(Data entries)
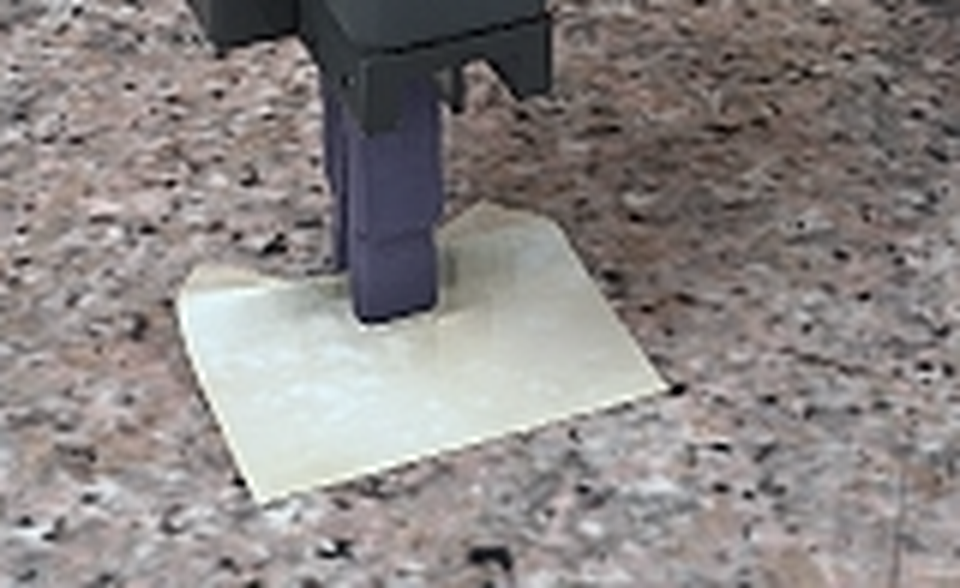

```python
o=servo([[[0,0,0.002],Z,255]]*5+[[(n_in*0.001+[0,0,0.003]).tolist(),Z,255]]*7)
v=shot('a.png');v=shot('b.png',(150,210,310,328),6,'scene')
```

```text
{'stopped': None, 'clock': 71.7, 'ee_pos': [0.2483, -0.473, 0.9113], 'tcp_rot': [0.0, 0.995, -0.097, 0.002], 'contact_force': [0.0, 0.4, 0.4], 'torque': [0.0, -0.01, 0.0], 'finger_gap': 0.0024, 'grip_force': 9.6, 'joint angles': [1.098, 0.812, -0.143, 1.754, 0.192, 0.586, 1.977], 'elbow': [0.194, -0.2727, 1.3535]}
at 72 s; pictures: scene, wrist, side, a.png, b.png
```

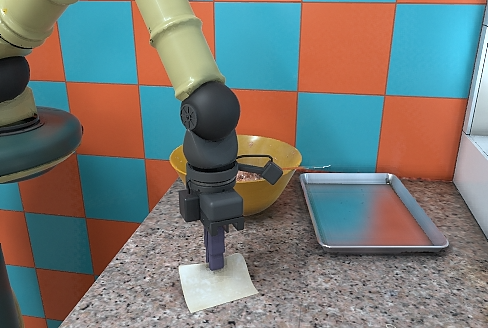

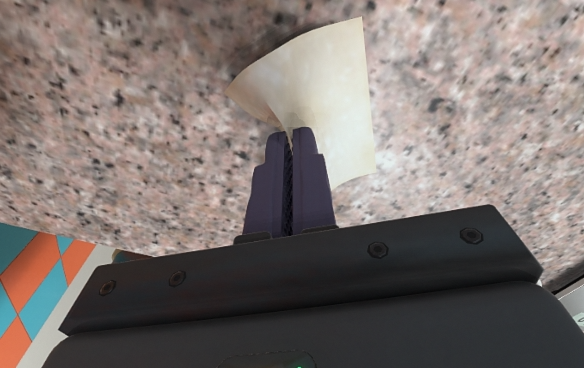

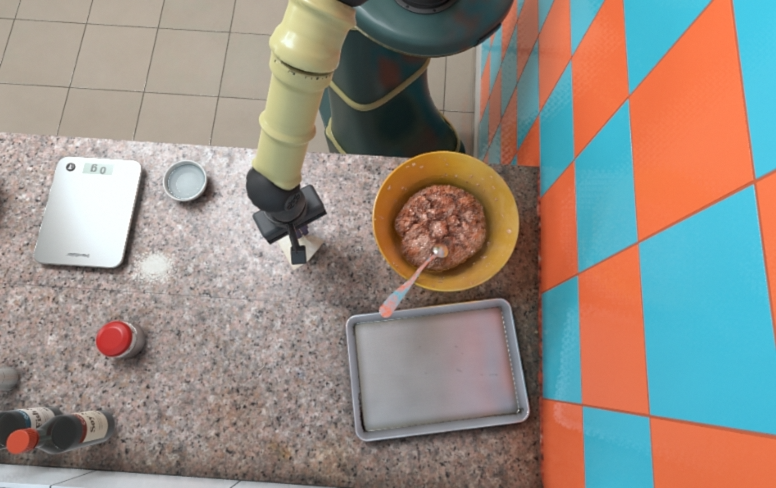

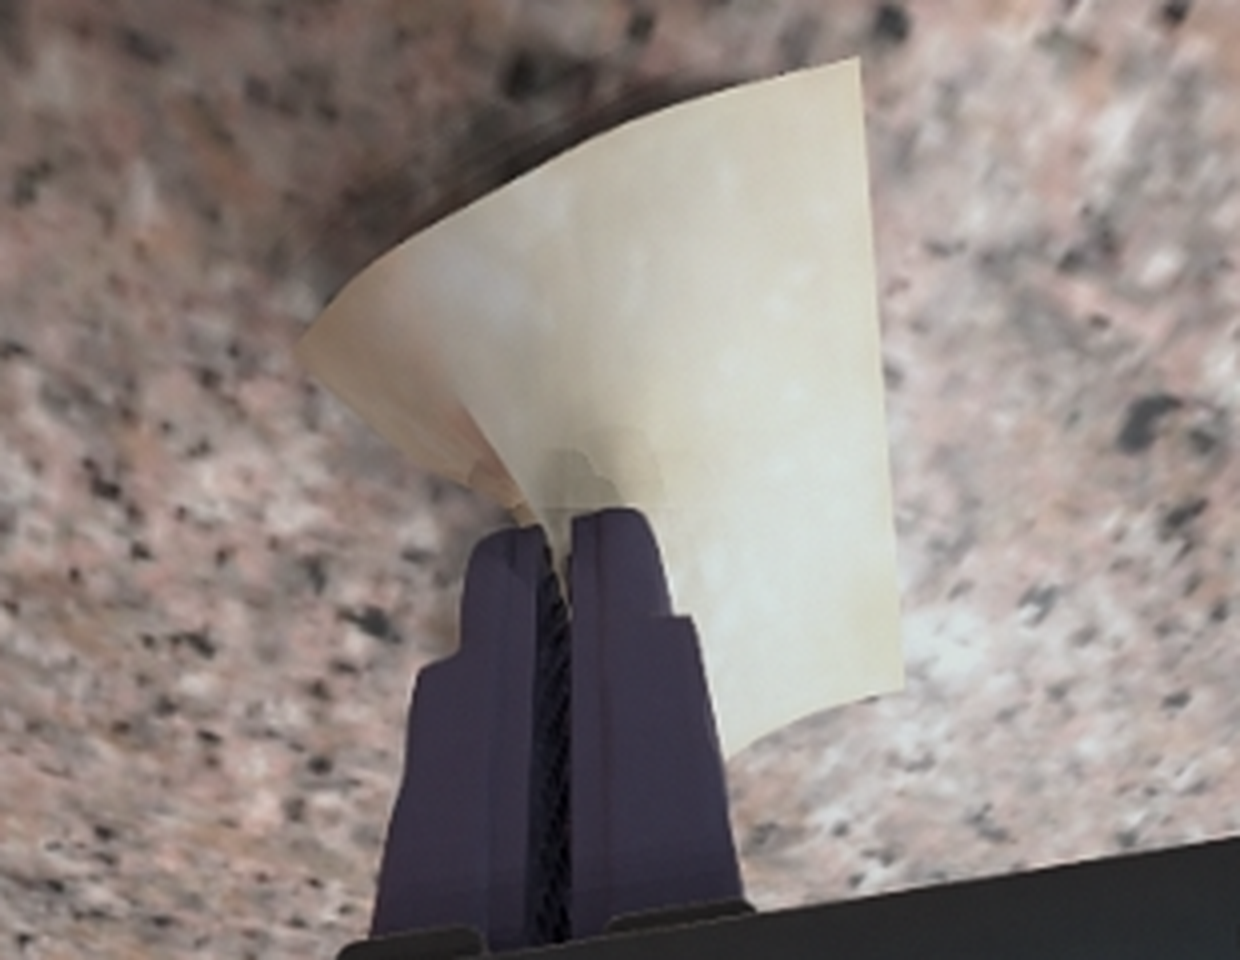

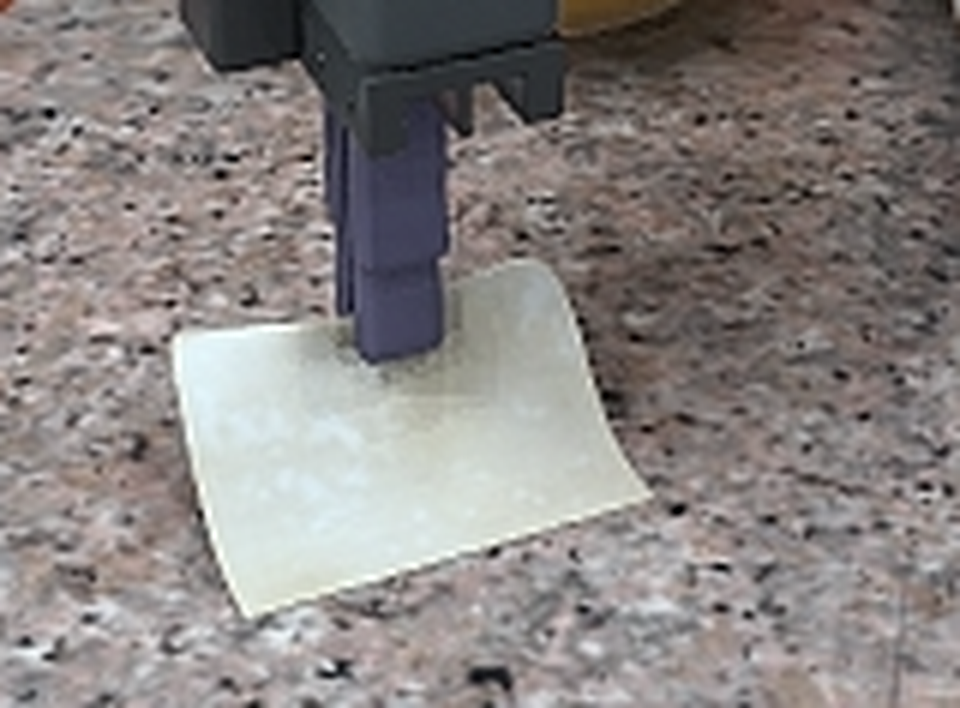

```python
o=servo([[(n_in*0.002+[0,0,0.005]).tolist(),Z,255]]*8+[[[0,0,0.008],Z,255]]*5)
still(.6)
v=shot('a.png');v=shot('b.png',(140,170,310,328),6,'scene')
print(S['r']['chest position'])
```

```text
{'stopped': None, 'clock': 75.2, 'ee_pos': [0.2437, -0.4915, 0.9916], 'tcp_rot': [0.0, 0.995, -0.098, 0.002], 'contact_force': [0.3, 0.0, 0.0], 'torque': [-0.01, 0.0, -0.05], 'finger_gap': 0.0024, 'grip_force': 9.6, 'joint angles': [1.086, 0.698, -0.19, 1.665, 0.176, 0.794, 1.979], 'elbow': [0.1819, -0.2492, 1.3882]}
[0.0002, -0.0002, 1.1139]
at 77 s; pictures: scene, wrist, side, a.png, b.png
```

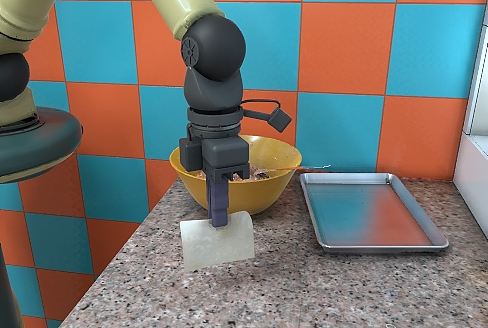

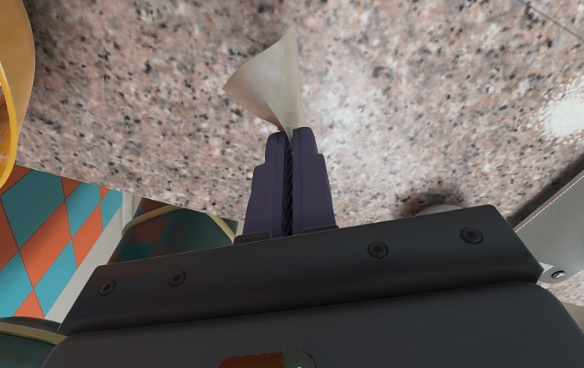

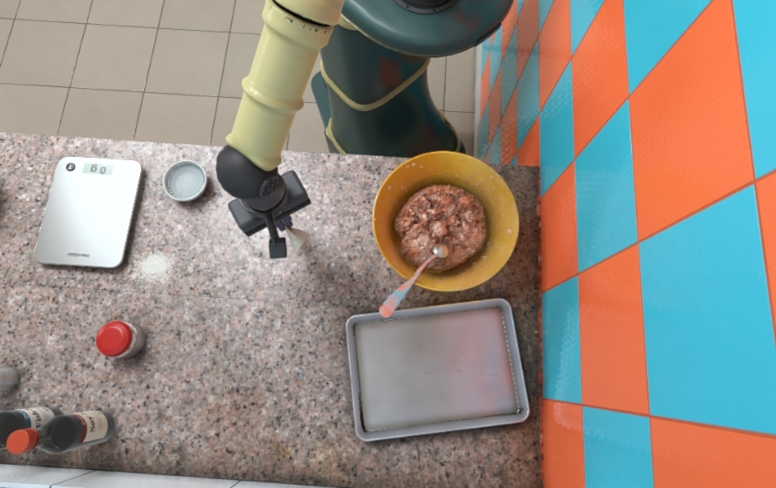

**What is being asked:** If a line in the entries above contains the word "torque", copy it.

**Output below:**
{'stopped': None, 'clock': 71.7, 'ee_pos': [0.2483, -0.473, 0.9113], 'tcp_rot': [0.0, 0.995, -0.097, 0.002], 'contact_force': [0.0, 0.4, 0.4], 'torque': [0.0, -0.01, 0.0], 'finger_gap': 0.0024, 'grip_force': 9.6, 'joint angles': [1.098, 0.812, -0.143, 1.754, 0.192, 0.586, 1.977], 'elbow': [0.194, -0.2727, 1.3535]}
{'stopped': None, 'clock': 75.2, 'ee_pos': [0.2437, -0.4915, 0.9916], 'tcp_rot': [0.0, 0.995, -0.098, 0.002], 'contact_force': [0.3, 0.0, 0.0], 'torque': [-0.01, 0.0, -0.05], 'finger_gap': 0.0024, 'grip_force': 9.6, 'joint angles': [1.086, 0.698, -0.19, 1.665, 0.176, 0.794, 1.979], 'elbow': [0.1819, -0.2492, 1.3882]}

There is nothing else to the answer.